Copyright strike basics
If you get a copyright strike, that means your video has been taken down from YouTube because a copyright owner sent us a complete and valid legal request asking us to do so. When a copyright owner formally notifies us that you don’t have their permission to post their content on the site, we take down your upload to comply with the Digital Millennium Copyright Act.
Keep in mind, videos can be removed from the site for different reasons, not all of which are copyright-related. Also, Content ID claims don't result in a strike.
Deleting a video with a strike won’t resolve your strike.
Receiving a copyright strike will put your account in bad standing and you will lose access to certain YouTube features.
If you receive three copyright strikes:
- Your account will be terminated.
- All the videos uploaded to your account will be removed.
- You won't be able to create new accounts.
- Sign in to your YouTube account.
- In the top right, click your account icon > Creator Studio.

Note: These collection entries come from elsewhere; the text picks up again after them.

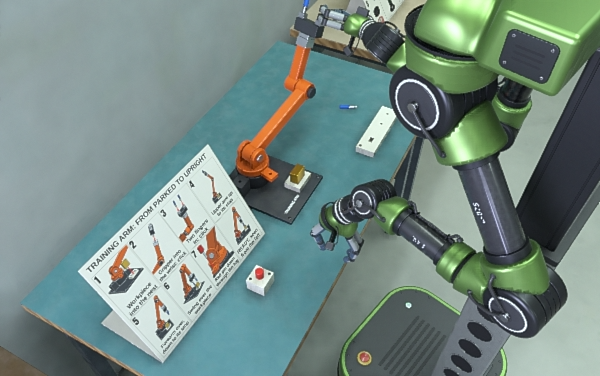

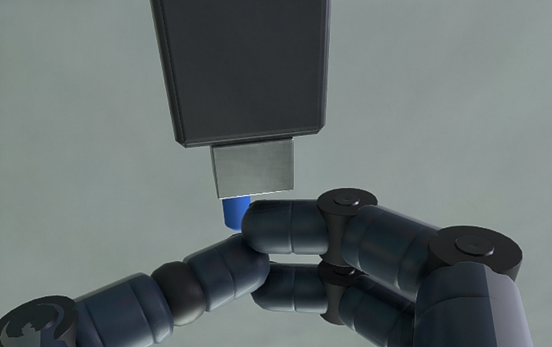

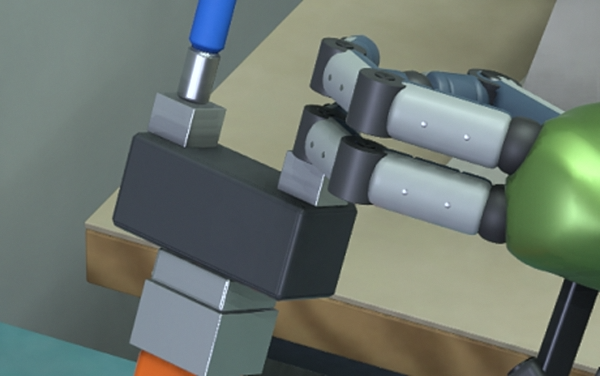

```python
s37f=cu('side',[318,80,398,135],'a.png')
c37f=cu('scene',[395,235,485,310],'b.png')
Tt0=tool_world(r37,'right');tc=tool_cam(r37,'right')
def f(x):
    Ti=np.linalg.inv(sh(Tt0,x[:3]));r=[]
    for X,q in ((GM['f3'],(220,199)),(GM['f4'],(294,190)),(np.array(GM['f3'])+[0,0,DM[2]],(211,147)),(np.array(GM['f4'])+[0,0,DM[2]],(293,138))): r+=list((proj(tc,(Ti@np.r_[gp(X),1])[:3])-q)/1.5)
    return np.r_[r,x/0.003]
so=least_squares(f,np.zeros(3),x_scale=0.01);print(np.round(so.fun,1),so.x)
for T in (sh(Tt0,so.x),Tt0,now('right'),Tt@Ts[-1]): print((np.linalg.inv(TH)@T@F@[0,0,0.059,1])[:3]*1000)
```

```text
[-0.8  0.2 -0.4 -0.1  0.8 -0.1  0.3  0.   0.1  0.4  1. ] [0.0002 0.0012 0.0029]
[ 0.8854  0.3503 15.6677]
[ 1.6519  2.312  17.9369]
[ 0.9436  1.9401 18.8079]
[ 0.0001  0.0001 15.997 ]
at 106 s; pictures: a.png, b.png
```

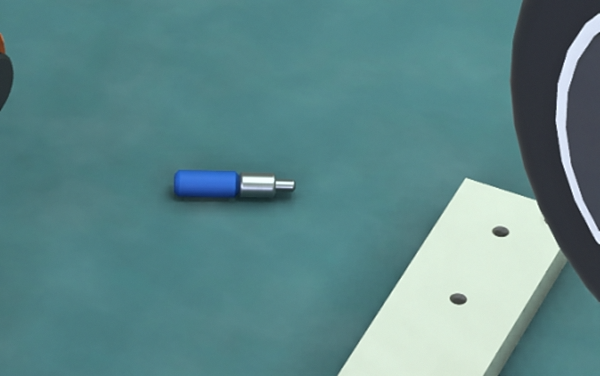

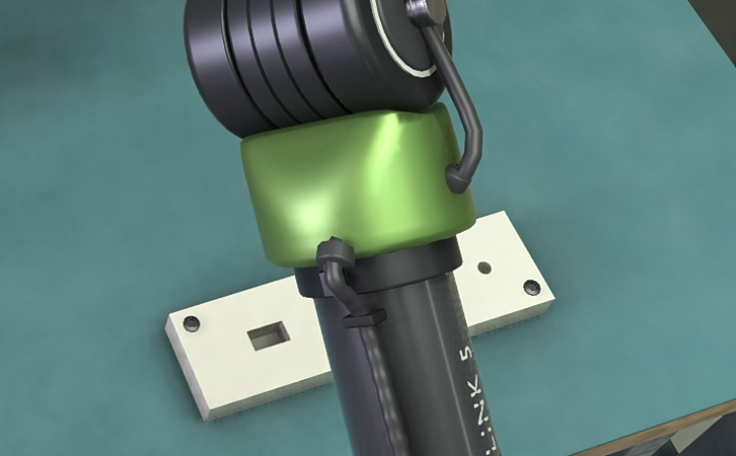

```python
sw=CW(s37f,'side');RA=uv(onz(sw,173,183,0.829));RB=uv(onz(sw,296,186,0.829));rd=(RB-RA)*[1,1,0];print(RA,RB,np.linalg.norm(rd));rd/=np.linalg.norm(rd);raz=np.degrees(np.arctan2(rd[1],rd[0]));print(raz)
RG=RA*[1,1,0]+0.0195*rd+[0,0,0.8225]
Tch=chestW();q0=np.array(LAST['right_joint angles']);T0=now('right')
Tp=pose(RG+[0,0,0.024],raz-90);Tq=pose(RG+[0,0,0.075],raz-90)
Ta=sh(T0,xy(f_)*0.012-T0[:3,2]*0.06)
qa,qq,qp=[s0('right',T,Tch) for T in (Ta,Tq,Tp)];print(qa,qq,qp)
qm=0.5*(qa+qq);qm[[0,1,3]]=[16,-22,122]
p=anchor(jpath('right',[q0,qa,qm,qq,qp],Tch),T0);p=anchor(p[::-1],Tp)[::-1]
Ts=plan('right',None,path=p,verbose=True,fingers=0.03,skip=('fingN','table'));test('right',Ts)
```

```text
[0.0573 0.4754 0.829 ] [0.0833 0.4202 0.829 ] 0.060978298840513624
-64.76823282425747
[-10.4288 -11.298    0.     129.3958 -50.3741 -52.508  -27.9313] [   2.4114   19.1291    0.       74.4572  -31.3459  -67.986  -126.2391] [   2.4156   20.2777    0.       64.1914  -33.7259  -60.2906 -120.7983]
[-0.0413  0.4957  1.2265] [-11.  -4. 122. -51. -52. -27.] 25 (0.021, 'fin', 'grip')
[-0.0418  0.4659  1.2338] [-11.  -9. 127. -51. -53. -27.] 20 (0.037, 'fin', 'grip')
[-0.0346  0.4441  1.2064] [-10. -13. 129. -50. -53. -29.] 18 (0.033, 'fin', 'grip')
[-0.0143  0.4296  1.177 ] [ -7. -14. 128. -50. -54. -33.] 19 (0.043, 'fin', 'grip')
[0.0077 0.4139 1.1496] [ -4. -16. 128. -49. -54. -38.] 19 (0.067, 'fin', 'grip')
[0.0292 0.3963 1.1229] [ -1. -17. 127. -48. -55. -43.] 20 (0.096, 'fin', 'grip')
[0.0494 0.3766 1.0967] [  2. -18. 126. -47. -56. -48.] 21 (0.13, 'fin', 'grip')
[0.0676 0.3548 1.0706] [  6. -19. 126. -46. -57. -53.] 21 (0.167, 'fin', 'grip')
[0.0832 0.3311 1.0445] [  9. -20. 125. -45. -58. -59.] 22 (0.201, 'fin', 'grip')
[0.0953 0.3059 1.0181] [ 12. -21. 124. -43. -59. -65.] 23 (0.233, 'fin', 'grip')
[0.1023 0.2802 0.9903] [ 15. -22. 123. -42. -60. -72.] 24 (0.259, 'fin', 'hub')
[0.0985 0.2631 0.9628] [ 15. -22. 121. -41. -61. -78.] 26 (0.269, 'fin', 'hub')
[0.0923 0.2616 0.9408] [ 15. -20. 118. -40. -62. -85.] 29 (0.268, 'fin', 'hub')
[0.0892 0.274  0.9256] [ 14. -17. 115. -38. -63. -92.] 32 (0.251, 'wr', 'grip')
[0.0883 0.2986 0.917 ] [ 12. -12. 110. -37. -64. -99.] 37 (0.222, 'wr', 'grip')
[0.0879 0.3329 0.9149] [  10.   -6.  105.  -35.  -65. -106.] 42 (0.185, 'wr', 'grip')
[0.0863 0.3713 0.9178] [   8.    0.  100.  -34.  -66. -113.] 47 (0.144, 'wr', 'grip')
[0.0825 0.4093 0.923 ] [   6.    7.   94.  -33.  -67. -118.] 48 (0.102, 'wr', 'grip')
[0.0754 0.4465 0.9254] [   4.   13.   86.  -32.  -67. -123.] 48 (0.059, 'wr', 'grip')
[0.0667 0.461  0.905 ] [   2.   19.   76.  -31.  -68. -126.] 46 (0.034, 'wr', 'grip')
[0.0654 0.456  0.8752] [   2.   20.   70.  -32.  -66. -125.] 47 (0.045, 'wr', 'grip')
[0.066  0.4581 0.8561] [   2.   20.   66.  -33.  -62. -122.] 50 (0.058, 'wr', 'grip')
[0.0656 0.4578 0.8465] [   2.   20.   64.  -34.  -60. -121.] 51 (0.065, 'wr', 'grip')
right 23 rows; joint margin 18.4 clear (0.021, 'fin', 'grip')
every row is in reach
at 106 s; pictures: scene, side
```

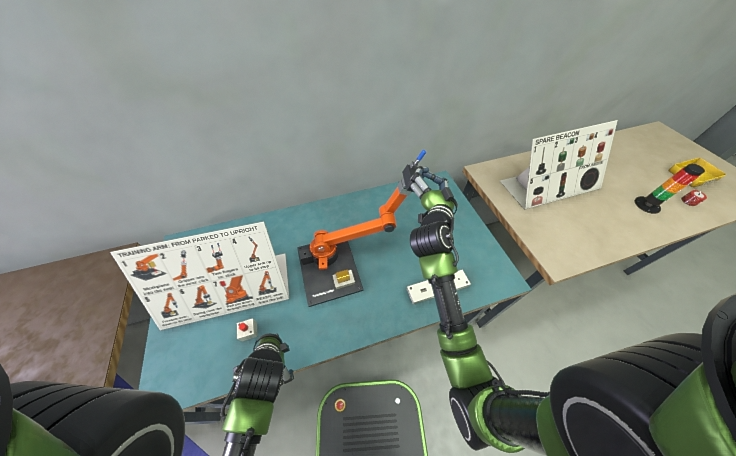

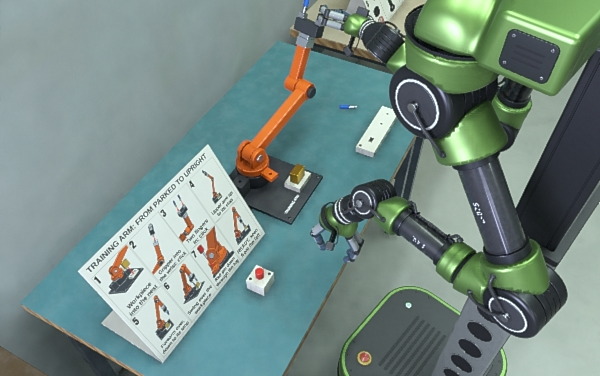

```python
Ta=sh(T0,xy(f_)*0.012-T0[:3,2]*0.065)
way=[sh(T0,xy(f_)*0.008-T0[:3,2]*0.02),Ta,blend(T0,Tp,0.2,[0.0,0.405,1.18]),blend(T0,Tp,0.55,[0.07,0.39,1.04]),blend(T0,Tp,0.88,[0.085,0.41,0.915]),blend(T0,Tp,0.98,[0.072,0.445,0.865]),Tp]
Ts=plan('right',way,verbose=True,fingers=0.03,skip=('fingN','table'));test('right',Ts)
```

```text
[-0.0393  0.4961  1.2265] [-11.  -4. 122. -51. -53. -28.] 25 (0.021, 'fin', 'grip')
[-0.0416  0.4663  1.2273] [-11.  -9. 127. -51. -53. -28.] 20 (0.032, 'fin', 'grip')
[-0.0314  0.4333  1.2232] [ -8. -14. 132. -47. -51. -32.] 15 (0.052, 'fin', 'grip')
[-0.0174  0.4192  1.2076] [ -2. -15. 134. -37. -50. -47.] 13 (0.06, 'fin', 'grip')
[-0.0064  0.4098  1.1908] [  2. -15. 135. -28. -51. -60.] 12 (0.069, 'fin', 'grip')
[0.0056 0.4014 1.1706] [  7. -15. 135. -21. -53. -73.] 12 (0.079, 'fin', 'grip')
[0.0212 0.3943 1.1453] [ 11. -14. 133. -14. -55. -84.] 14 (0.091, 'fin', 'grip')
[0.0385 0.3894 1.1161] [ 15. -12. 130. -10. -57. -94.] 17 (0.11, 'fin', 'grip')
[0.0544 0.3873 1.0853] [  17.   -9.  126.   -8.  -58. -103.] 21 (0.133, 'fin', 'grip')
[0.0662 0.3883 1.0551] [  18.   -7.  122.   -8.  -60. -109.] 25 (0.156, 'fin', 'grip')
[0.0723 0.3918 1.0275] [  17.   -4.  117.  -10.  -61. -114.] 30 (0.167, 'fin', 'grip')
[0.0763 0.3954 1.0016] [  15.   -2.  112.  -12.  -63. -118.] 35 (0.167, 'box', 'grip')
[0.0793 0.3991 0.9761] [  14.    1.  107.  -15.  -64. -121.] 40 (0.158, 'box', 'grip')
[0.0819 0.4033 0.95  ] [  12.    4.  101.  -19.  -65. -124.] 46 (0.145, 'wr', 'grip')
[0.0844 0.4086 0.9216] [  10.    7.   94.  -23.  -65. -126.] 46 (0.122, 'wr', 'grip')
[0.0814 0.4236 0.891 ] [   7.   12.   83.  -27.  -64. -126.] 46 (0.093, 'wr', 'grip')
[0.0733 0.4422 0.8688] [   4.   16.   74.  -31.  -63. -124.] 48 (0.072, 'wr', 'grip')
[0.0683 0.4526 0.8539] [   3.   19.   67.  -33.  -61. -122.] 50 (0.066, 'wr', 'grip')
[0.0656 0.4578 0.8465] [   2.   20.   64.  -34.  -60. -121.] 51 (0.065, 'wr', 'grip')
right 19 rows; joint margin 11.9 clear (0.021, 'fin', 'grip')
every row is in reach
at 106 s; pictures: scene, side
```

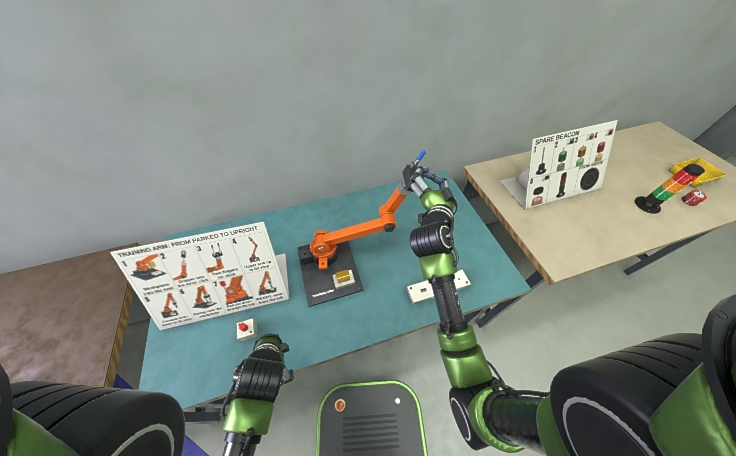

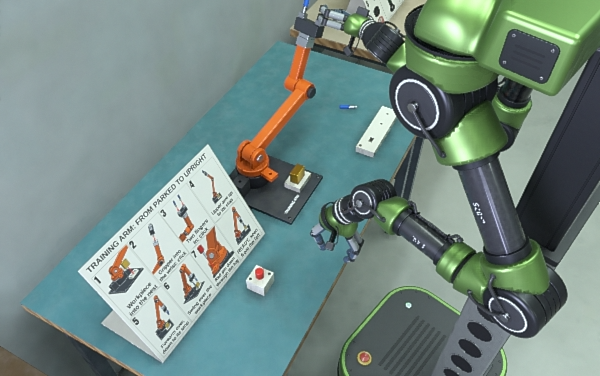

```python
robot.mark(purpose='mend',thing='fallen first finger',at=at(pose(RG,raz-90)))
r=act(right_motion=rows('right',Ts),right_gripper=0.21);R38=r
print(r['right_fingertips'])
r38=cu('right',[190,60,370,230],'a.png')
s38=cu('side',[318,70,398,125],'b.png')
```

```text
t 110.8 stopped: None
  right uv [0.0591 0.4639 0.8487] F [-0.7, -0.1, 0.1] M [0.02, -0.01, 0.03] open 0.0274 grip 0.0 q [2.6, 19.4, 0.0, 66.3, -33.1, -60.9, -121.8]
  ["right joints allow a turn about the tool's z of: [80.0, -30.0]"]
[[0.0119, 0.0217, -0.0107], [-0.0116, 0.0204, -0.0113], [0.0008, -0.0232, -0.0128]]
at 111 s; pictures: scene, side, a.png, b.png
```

- On the left, click Video manager > Copyright notices.
- Click Copyright strike next to a video to learn more about the removal.
There are three ways to resolve a copyright strike.
- Wait for it to expire: A copyright strike will expire in six months as long as you complete Copyright School and don't receive any additional copyright strikes during that time.
- Get a retraction: You can contact the person who claimed your video and ask them to retract their claim of copyright infringement.
- Submit a counter notification: If your video was mistakenly removed because it was misidentified as infringing, or qualifies as a potential fair use, you may wish to submit a counter notification.